Revenues from the tax have also been boosted by the likes of international banks such as Goldman Sachs and JP Morgan which have significant UK workforces.

Mr Darling added that the Government will get back the money spent on bailing out RBS, Lloyds Banking Group and Northern Rock.

He said: "We will sell our shares in RBS, Lloyds and Northern Rock in a way that maximises returns to the taxpayer."

"We intend to get taxpayers' money back," he added.

The banking sector is meanwhile facing a further global tax, which is being worked on at an international level.

Mr Darling called for the levy to be brought forward quickly to address the mammoth amounts of public cash pumped into the sector around the world, while he also urged international reforms on the amount of capital reserves held by banks to prevent future bail- outs.

"We cannot continue with a situation where the banks are rewarded for taking excessive risk and the taxpayer foots the bill," said Mr Darling.
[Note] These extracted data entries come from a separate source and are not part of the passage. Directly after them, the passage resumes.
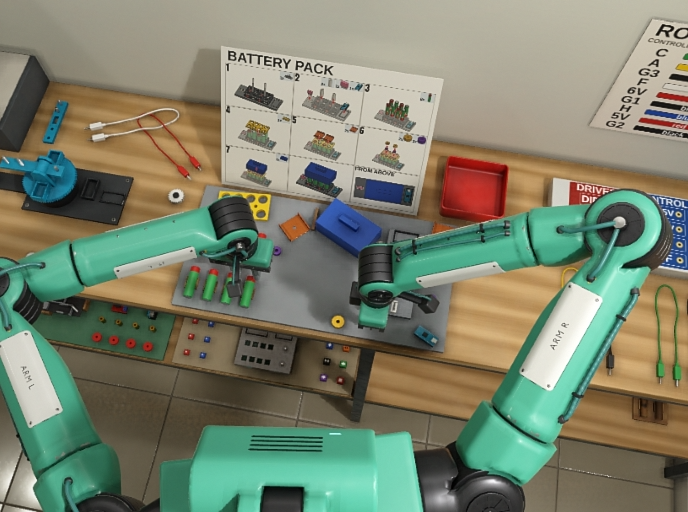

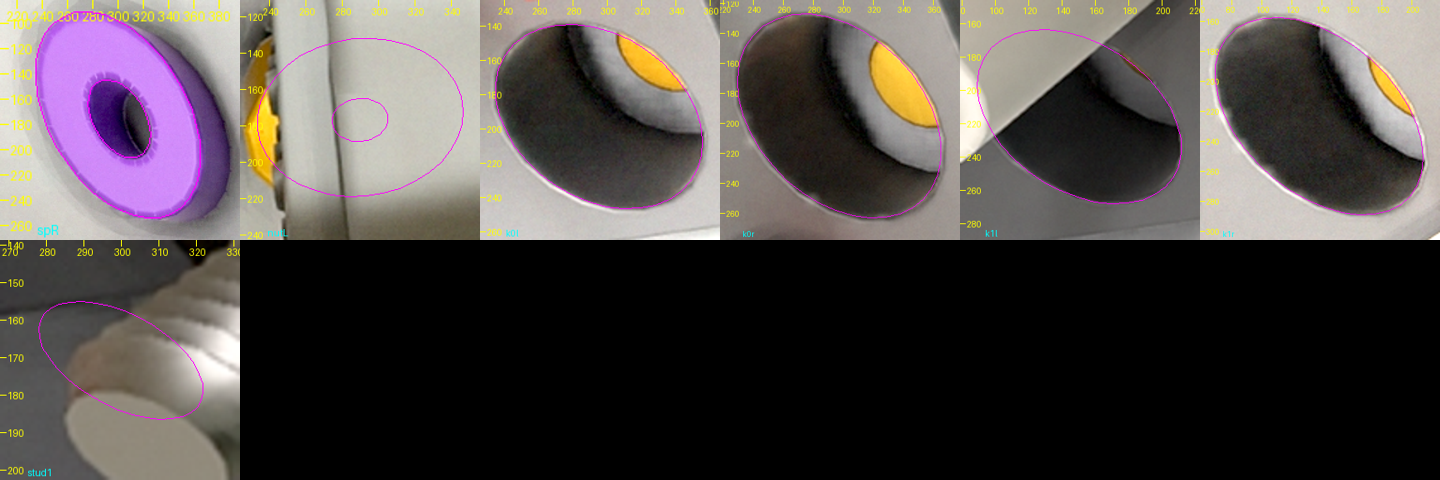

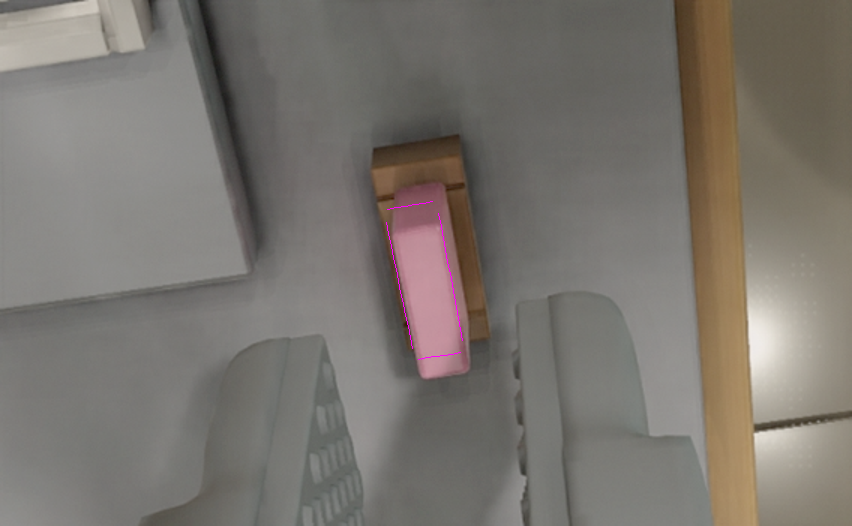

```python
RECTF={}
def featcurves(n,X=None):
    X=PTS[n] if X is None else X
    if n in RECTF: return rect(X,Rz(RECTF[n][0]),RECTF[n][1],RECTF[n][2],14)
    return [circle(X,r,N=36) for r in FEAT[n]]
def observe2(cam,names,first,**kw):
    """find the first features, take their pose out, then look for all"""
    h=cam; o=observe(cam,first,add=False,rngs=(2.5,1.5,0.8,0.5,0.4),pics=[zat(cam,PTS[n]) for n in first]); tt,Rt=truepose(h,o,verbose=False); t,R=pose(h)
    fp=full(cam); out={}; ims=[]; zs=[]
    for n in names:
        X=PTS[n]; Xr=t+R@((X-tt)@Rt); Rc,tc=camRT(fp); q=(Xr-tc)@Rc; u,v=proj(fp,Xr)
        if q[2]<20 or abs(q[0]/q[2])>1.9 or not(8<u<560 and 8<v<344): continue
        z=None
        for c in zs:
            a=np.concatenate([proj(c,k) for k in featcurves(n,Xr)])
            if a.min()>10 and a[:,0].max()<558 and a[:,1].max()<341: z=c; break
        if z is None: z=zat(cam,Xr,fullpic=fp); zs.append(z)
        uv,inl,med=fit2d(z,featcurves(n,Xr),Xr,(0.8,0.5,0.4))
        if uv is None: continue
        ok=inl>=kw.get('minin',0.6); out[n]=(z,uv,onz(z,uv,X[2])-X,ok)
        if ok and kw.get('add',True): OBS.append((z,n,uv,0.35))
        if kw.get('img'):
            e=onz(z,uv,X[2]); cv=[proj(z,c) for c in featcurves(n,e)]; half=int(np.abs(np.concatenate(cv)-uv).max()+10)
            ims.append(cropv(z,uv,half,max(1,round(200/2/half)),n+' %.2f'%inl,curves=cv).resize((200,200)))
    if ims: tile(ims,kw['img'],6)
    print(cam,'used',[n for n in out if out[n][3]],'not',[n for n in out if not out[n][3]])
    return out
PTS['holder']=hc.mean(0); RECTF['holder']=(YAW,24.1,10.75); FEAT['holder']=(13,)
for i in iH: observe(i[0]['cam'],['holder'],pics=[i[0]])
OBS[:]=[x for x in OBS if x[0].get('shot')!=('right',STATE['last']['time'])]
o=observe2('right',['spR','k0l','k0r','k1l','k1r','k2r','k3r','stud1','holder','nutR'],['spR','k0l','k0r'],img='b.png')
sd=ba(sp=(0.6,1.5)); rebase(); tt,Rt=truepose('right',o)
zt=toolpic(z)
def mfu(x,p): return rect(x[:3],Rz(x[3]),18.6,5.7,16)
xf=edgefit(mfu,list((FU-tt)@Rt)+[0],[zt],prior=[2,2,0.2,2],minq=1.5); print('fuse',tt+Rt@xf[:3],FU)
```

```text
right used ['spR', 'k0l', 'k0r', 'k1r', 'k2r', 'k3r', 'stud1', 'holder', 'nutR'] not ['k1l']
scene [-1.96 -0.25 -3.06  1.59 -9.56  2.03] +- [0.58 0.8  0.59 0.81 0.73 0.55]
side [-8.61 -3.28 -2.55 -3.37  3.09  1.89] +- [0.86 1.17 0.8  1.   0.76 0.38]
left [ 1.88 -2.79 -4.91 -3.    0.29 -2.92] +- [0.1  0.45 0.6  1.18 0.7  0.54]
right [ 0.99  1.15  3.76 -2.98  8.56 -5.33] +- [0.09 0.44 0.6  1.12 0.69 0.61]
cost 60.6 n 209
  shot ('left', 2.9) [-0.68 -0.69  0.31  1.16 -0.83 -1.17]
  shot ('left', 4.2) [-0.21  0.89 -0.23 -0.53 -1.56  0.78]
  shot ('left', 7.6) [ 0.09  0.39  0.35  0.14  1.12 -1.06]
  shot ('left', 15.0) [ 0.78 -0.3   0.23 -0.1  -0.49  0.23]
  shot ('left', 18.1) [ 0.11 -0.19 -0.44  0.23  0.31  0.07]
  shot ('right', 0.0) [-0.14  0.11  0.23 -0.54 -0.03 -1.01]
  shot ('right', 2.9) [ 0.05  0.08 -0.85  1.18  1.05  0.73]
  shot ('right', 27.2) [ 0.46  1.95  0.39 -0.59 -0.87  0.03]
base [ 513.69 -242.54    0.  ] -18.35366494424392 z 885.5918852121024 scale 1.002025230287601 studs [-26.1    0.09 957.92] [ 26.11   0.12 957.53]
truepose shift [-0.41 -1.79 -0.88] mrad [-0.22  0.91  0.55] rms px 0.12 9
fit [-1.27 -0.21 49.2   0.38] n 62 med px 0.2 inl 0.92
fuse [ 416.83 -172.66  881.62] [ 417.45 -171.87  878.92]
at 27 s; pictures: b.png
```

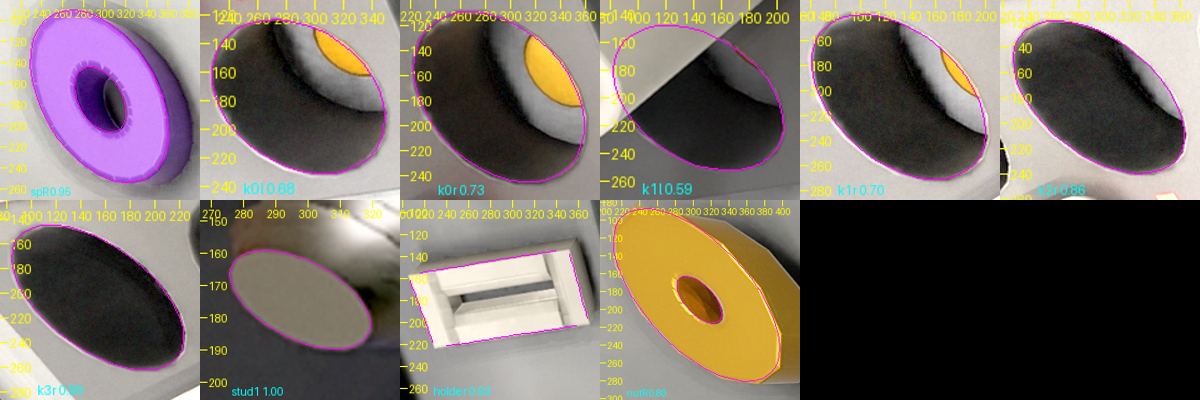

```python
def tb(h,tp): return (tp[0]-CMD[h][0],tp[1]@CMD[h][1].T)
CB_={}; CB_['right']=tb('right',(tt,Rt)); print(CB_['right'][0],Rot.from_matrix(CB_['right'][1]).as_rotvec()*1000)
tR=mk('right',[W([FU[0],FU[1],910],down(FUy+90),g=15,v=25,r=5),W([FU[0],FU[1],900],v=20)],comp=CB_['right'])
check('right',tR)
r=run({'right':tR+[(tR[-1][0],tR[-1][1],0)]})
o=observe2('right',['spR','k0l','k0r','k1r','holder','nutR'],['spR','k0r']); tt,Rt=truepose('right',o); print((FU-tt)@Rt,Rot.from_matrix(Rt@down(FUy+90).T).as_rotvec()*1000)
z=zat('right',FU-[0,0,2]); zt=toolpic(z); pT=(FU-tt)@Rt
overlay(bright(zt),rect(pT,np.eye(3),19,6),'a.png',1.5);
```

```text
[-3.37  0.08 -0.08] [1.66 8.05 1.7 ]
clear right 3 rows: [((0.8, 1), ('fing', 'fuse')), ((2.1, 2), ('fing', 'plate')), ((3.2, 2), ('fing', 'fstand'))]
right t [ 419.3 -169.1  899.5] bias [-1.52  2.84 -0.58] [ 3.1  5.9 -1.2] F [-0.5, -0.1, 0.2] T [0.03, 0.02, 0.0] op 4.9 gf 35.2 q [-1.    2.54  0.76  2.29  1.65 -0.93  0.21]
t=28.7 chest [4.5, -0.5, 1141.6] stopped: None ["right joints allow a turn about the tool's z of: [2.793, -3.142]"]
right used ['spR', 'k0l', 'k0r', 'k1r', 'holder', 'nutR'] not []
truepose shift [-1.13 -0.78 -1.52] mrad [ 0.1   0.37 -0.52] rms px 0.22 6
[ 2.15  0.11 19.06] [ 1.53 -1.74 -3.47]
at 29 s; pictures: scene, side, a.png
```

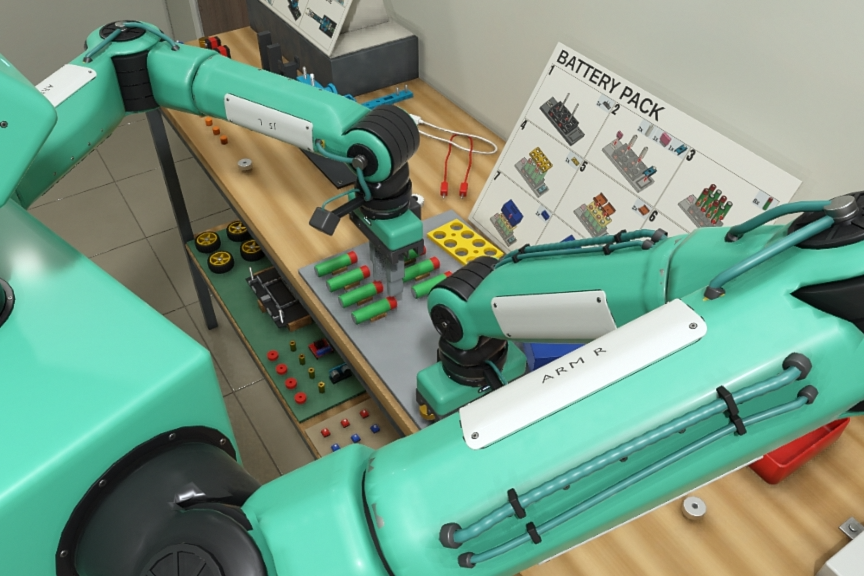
But any bank tax must be done on a co-ordinated international basis to prevent the UK's financial centre being disadvantaged, he stressed.

"Going it alone, as someone suggested, would cost thousands of jobs, not just in London, but also the whole country," warned Mr Darling.

However, he made it clear that penalties must not cripple the sector and its competitiveness: "There can be no return to business as usual for the banks. But we also must remember that their success is vital not just for the global economy but for Britain's future."